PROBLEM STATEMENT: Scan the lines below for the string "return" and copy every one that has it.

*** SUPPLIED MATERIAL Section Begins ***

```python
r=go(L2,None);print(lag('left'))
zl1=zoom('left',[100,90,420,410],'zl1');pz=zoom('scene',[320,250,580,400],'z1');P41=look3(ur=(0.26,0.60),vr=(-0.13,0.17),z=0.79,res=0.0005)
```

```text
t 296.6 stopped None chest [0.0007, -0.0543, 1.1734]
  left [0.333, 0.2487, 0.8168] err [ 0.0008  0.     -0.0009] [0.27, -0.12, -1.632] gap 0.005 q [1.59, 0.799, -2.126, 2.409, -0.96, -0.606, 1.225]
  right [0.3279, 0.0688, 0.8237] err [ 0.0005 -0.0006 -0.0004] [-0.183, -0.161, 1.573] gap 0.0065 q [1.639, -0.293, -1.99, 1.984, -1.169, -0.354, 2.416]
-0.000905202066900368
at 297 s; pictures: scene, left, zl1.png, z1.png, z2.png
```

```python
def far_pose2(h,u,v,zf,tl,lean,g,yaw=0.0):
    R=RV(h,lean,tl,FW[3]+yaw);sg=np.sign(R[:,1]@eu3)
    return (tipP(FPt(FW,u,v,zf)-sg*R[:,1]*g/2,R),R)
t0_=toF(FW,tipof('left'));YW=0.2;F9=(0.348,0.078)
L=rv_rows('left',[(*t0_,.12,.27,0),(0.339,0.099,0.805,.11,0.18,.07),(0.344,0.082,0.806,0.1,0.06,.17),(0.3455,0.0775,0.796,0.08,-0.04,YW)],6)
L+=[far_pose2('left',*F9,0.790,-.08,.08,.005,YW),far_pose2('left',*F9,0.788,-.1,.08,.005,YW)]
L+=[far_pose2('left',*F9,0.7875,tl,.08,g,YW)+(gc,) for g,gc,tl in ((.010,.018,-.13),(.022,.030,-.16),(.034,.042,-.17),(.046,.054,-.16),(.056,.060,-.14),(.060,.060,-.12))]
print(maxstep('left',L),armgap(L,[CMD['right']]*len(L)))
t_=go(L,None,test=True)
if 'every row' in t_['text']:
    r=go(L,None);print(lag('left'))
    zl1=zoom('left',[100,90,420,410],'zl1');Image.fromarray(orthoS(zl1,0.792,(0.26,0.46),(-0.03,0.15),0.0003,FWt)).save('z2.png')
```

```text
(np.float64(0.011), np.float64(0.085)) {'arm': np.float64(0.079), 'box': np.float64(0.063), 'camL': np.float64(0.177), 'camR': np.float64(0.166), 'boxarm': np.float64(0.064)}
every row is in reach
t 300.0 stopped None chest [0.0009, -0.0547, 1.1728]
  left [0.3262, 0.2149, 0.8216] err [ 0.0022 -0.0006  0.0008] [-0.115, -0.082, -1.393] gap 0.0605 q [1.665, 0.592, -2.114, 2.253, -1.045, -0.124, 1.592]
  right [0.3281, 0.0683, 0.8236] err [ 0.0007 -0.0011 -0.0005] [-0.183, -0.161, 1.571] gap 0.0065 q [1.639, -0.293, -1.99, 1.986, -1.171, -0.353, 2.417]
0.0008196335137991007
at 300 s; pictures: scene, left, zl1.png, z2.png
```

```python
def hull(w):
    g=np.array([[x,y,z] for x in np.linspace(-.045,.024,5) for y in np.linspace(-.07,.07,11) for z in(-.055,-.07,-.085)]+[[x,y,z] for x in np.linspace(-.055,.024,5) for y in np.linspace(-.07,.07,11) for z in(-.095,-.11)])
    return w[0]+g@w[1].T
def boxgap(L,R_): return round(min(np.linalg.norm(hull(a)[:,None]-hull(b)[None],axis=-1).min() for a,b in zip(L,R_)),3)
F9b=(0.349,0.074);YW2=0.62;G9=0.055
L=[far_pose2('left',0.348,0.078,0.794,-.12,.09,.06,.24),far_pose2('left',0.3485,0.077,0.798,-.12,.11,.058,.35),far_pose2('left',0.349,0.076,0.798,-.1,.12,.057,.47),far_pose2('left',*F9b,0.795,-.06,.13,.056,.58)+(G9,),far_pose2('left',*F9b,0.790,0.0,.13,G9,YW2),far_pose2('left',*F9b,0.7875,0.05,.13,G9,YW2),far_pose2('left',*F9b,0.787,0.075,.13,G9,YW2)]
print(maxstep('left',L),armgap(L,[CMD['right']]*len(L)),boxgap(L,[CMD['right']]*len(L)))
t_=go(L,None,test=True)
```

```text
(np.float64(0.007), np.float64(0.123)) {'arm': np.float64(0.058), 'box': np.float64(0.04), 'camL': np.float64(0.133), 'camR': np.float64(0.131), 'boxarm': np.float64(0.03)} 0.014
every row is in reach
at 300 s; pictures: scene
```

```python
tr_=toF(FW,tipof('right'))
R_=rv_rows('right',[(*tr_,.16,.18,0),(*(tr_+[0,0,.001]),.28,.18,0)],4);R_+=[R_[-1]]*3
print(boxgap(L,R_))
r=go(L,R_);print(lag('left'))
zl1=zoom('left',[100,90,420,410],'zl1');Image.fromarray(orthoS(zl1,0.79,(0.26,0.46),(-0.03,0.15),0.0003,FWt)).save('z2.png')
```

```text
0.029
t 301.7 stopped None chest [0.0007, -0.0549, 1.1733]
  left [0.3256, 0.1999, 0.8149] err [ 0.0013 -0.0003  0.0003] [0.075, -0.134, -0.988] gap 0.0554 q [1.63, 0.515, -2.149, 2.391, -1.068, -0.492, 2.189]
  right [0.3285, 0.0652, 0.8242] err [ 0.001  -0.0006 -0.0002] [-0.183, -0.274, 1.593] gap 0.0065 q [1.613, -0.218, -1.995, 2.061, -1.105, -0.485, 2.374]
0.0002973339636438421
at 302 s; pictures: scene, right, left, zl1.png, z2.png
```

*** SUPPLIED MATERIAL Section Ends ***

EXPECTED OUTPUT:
    return (tipP(FPt(FW,u,v,zf)-sg*R[:,1]*g/2,R),R)
    return w[0]+g@w[1].T
def boxgap(L,R_): return round(min(np.linalg.norm(hull(a)[:,None]-hull(b)[None],axis=-1).min() for a,b in zip(L,R_)),3)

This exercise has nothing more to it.